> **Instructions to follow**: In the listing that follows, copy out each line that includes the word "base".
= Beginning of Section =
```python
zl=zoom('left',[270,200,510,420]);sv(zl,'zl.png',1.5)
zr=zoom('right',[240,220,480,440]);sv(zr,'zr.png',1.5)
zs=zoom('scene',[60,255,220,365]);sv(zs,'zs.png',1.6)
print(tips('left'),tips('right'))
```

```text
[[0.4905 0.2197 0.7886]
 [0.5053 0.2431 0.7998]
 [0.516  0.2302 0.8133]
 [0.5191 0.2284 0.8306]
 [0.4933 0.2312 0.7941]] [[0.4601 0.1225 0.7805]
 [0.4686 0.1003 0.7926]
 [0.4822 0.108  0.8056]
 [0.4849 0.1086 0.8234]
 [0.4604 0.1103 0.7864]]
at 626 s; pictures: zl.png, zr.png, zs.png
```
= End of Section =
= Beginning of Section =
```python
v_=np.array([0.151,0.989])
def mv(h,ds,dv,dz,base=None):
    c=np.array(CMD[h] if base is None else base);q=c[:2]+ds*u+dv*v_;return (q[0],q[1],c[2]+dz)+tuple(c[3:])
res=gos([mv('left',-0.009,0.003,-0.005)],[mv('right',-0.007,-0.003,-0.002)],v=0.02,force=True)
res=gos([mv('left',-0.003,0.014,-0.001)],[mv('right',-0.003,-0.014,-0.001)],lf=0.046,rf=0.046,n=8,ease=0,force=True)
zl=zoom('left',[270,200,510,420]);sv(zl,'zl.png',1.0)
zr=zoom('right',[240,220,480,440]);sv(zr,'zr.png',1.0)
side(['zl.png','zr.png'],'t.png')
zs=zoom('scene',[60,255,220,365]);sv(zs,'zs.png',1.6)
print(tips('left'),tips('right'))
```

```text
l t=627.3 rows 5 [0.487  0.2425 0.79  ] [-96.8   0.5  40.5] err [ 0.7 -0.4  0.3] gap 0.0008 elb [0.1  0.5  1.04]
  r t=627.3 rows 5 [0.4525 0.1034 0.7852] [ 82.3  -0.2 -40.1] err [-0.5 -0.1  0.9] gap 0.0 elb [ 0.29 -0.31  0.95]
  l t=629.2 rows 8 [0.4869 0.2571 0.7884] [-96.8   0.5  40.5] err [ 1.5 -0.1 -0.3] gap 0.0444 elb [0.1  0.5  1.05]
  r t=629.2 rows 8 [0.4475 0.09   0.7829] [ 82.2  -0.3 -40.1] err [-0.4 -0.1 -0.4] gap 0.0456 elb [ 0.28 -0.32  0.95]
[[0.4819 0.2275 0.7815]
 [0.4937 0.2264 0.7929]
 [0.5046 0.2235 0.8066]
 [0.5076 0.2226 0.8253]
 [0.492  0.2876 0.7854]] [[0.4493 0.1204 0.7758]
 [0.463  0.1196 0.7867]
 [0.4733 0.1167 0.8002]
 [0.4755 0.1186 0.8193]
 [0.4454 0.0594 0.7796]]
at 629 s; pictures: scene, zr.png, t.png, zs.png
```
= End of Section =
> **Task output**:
def mv(h,ds,dv,dz,base=None):
    c=np.array(CMD[h] if base is None else base);q=c[:2]+ds*u+dv*v_;return (q[0],q[1],c[2]+dz)+tuple(c[3:])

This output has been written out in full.